I've said something about cultural alienation of Muslims, which is a problem likely to be exacerbated by September 11. The main discourse linking Islam/Muslims with terrorism/violence is bound to increase the sense of many Muslims that they and their faith are distorted in the public sphere. Although a liberal state can control the thought and speech of its citizens directly, it can use non-legal intervention to remedy prejudice and distortion. Moreover, the liberal state has a legitimate interest in restructuring the public sphere in a way that does not alienate large numbers of people who are citizens of that state. Such a policy will require some intervention and allocation of resources by the state to build capacity within the Muslim community and make available within the public space areas in which Muslims can undertake debate and dialogue with the majority community. This debate is the first step towards reaching a consensus about the terms on which Muslims will be accommodated within the liberal state. Multiculturalism is a two-way process, which creates responsibility for adjustment not only for the majority but also the Muslim community. It's a two-way process. Too often Muslims have expected the majority to accommodate their needs without being willing to accept that they must adjusts themselves to the basic values of liberal constitutionalism and a respect for individual rights which are a part of liberal democracies. There are some who may think these values are incompatible with Islam. However, there are very many others who are convinced that Islam contains within itself the resources to adjust itself to liberal constitutionalism and human rights. Scholars such as Professor Hashim Kamali whose work on constitutionalism and human rights in Islam is one example of this tradition. In seeking an accurate picture of Islam, it is unfortunate, that the media chooses to go to commentators such as Abu Hamza, who has no standing or respect as a scholar of Islam, rather than established scholars, such Professor Kamali.

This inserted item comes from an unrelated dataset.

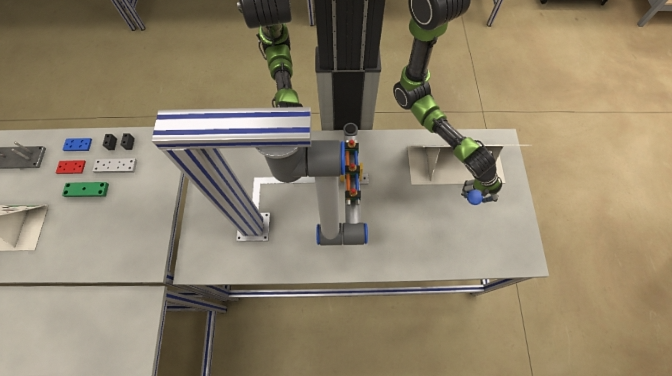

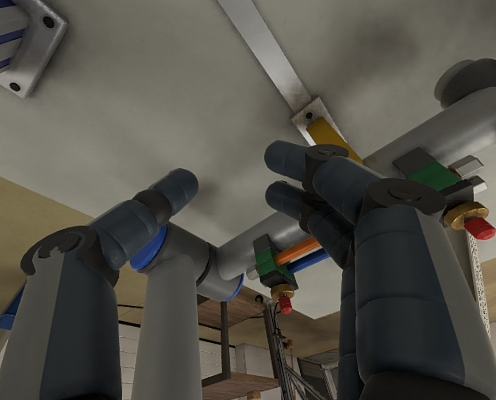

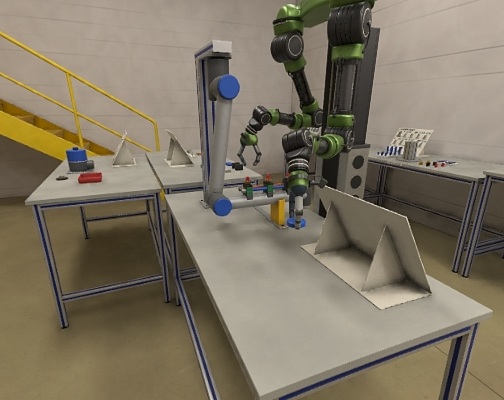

The discussion so far has suggested that an increase in oppression, as defined by Iris Marion Young, in the form of violence, exploitation, marginalization and cultural alienation of Muslims, may occur after September 11. However, I have also suggested that isn't inevitable. There are legal and policy options available to us, both in a domestic level and especially at the EU level, which can allow the state to do justice to its Muslims citizens whilst at the same time pursuing its essential security aims.

The US response to September 11 has been disappointing in many respects. Many of us are disappointed at the deference that has been shown by the legal system and the civil liberties lobbies for the erosion of civil liberties (e.g. the denial of rights and treatment of prisoners at Guantanomo Bay; and the Patriot Acts) by the executive. However, once the initial reaction to September 11 has passed, the US will have an opportunity to reassert its long-standing tradition of constitutionalism by respecting the rights of Muslims within its jurisdiction.

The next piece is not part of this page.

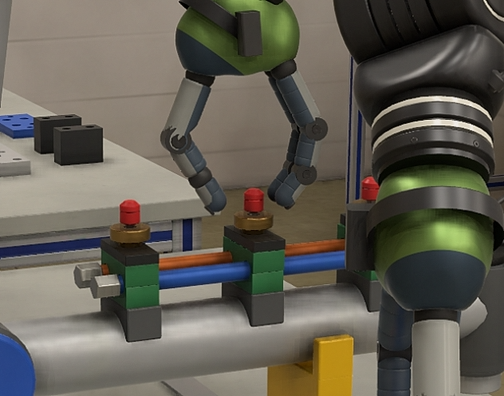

In the meantime, within Europe we need to forge ahead with a specifically European response to the new problems posed by September 11.

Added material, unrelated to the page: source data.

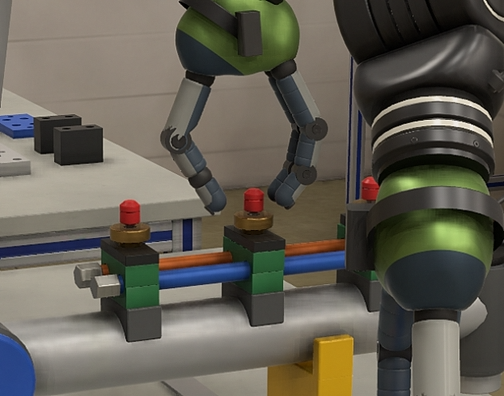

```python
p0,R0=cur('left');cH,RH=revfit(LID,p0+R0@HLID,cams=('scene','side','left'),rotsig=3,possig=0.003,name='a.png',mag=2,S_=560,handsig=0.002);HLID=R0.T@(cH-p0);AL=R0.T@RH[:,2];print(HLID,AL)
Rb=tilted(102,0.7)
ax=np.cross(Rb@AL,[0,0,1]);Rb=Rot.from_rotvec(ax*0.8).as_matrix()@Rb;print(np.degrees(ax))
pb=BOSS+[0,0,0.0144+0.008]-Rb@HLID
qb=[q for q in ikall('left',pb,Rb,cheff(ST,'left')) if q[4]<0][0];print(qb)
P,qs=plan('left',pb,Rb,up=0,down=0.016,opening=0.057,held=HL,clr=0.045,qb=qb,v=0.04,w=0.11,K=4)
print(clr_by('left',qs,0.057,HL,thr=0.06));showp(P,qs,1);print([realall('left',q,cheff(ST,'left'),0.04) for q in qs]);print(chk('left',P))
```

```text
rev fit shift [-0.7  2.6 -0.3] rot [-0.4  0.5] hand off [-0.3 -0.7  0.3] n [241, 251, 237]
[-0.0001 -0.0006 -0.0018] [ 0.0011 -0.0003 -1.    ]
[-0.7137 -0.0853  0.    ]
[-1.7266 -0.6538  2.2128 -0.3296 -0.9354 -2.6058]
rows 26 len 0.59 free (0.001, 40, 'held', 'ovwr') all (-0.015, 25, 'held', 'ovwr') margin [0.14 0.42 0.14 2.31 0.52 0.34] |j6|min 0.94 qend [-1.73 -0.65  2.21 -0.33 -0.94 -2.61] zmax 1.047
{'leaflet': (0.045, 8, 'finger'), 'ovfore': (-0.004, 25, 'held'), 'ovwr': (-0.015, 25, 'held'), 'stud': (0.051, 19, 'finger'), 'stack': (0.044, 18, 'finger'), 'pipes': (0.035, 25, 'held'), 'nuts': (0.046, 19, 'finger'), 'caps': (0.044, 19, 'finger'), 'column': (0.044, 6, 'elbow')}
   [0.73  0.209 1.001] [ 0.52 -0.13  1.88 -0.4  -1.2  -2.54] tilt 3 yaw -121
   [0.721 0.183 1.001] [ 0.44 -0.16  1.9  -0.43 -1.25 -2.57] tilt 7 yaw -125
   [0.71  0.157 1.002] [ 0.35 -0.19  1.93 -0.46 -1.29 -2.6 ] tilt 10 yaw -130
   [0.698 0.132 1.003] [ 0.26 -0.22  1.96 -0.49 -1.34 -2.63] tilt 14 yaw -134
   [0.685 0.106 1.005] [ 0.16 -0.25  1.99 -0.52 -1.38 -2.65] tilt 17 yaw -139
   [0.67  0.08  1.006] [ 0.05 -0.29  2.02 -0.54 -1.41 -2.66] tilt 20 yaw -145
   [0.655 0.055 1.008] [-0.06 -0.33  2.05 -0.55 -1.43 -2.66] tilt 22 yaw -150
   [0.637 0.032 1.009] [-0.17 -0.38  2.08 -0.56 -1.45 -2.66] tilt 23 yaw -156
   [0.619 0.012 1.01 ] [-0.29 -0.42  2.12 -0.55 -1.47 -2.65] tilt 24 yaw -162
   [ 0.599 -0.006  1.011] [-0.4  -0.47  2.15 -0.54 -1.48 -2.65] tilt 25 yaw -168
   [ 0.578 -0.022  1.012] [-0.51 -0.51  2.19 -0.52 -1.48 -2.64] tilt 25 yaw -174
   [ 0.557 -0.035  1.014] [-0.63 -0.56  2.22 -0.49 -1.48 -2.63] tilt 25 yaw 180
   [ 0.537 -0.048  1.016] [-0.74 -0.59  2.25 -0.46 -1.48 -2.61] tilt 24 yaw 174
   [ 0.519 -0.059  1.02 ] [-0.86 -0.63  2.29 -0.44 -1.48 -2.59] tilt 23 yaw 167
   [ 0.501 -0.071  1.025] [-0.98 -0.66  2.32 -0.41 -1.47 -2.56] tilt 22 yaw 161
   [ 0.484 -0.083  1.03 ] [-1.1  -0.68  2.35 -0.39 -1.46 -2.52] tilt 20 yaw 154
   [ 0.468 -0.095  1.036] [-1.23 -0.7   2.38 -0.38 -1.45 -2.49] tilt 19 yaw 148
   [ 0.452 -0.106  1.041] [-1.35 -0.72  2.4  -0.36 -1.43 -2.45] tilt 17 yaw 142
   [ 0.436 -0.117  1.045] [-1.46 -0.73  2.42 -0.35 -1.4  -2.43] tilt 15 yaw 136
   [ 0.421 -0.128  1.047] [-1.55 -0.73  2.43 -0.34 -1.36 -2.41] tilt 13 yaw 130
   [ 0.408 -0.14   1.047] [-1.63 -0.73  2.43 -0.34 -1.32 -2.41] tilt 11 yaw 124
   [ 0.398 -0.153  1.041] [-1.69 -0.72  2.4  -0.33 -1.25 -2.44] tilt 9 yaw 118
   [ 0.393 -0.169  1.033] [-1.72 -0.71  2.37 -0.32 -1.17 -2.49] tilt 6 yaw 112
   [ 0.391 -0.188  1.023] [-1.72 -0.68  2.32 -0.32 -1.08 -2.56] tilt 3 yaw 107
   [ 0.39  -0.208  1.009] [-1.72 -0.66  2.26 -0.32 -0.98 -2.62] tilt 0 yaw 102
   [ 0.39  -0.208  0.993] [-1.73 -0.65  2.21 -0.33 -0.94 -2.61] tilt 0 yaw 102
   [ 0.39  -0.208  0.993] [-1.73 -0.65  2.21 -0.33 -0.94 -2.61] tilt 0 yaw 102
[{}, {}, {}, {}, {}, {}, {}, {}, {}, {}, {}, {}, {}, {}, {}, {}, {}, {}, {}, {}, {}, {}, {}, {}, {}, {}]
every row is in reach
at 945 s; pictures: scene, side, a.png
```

In developing responses to Muslims in Europe and the US after September 11 there is an important role of legal and policy responses. It is important to develop practical solutions to urgent problems that will deliver results in the short term. However, this focus on pragmatism should not prevent us from giving a central place to the importance of ideas. In seeking to preserve the values of liberal constitutionalism and individual rights, ideas matter. Professor Young’s model of group justice has allowed us to understand the risks posed by September 11 for Muslims and to identify appropriate solutions. These ideas were developed within the context of an intellectual commitment to human values and justice. The St Antony’s – Princeton seminar provides an ideal opportunity for the development of these ideas. Solutions to the problems faced by Muslims in Europe and the US in the aftermath of September 11 must be based on the type of intellectual enquiry which is nurtured in both these academic institutions.